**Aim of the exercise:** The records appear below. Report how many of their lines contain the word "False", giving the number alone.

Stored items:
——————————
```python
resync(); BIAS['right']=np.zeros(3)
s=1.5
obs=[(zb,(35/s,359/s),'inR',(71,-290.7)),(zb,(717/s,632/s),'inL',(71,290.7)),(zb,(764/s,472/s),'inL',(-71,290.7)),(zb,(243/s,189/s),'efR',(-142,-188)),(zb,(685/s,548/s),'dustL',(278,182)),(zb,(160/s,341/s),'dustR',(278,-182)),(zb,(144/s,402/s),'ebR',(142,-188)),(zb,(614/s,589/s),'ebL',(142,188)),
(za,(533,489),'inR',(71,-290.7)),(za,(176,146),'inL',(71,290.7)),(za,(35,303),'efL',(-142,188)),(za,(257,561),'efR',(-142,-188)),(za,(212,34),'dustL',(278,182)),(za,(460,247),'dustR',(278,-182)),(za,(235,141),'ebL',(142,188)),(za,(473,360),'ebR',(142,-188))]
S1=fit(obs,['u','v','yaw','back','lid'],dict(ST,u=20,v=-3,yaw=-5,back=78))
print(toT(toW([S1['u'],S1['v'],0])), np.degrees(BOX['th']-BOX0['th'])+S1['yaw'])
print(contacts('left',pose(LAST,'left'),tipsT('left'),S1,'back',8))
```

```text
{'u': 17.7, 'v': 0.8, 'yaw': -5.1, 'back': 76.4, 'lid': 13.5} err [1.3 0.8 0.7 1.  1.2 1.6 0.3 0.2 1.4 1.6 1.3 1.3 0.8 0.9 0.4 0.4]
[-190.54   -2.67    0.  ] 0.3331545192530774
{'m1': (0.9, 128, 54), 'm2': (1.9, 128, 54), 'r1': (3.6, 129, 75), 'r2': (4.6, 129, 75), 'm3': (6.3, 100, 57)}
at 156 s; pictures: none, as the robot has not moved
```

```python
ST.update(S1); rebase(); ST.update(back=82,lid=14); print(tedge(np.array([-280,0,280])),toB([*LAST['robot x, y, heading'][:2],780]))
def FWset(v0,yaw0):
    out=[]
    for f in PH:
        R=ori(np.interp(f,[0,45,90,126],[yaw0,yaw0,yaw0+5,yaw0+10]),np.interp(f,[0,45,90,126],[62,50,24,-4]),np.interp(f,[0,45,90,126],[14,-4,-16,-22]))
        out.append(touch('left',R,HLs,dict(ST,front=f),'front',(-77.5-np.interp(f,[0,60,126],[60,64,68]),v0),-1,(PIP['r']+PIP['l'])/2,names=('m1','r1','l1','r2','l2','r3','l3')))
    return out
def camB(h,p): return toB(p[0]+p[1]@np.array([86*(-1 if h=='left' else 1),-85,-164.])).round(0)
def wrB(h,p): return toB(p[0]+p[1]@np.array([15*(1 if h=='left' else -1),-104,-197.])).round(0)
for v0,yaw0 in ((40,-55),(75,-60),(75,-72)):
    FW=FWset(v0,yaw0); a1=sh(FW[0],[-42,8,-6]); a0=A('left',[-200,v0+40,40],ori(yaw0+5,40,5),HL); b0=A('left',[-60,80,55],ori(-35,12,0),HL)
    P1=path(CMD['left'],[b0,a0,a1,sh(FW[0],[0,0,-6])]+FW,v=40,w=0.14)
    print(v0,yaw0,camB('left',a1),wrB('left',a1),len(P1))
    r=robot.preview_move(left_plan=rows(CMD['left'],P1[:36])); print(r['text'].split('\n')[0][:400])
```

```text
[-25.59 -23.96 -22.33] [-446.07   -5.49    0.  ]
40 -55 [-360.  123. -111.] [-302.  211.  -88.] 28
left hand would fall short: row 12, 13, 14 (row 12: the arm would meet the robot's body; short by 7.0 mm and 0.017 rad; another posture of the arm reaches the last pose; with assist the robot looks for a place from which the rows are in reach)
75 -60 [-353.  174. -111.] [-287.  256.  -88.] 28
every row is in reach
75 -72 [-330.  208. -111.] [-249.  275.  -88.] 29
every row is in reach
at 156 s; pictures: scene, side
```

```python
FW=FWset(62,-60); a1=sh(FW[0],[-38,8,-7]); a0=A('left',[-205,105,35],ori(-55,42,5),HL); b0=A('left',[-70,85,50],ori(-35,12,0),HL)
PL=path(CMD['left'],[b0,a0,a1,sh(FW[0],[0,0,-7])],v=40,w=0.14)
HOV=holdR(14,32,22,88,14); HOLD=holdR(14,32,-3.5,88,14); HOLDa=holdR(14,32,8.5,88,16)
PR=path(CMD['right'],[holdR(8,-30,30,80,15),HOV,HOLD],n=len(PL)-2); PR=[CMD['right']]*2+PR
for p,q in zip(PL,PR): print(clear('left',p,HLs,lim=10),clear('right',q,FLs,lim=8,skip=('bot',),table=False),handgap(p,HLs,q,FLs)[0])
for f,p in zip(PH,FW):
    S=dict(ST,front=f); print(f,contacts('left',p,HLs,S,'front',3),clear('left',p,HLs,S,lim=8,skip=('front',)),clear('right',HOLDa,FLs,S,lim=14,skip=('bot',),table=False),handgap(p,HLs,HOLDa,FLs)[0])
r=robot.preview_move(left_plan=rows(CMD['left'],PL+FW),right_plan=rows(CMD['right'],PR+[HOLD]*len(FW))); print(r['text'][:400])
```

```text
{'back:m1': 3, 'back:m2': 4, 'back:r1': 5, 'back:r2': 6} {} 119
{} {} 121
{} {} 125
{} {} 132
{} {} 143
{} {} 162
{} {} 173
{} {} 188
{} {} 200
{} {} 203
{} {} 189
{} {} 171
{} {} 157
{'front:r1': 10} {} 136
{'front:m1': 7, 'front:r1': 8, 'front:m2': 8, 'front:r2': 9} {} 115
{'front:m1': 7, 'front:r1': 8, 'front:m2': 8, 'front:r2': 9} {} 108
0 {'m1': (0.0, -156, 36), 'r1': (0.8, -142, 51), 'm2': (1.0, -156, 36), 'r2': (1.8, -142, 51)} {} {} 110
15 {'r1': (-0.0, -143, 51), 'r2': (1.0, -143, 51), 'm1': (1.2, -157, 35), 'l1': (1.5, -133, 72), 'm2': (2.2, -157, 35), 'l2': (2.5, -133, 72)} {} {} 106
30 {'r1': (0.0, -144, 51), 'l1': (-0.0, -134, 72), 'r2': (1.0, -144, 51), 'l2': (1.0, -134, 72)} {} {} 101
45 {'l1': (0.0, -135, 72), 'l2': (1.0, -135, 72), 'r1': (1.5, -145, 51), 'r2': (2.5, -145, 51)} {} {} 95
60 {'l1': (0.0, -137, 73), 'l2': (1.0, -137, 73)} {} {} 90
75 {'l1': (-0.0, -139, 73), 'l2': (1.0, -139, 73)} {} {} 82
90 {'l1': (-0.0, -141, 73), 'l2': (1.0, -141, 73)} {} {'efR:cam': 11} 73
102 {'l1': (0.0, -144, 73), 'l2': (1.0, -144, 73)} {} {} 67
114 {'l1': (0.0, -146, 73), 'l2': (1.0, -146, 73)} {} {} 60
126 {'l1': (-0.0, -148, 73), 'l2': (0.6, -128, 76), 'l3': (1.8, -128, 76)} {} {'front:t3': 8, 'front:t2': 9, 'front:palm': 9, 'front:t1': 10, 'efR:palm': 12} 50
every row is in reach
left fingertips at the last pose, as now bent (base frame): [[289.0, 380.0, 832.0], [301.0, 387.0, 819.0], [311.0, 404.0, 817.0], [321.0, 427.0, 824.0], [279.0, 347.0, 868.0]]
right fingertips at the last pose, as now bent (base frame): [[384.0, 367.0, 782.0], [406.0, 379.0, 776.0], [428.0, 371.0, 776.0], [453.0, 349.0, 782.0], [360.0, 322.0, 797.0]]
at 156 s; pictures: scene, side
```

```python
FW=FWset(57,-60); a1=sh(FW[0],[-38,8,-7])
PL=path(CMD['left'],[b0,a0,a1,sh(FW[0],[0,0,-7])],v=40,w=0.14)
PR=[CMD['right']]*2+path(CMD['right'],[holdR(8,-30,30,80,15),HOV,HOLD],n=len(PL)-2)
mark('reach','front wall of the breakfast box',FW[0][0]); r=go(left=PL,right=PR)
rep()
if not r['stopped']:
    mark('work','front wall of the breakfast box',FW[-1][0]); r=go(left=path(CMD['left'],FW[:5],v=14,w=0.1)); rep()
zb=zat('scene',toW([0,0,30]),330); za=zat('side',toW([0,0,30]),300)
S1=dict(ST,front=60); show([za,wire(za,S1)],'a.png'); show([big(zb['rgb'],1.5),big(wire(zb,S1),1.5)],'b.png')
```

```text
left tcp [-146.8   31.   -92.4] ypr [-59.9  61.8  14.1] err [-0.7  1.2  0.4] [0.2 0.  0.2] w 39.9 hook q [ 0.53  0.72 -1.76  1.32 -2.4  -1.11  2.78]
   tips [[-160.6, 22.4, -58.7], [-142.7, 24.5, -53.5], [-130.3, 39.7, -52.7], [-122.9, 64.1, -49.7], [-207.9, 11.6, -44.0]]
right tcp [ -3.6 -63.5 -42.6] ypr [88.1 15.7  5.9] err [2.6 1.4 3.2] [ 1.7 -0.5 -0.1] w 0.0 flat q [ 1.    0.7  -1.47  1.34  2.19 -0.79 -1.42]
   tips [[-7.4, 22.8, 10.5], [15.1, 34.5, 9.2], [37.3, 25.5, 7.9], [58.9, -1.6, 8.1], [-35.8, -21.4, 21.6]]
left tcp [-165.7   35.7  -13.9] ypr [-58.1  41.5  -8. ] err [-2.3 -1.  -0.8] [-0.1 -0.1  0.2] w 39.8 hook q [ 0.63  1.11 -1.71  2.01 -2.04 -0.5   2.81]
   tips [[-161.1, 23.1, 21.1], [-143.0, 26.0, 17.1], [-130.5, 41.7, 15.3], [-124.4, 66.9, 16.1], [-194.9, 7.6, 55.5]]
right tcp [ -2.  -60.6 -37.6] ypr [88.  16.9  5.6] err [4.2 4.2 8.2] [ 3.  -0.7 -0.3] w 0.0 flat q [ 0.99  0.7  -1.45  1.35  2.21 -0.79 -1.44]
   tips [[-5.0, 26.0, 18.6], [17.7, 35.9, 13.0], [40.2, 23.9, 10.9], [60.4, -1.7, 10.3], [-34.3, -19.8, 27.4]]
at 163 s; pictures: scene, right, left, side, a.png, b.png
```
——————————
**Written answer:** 2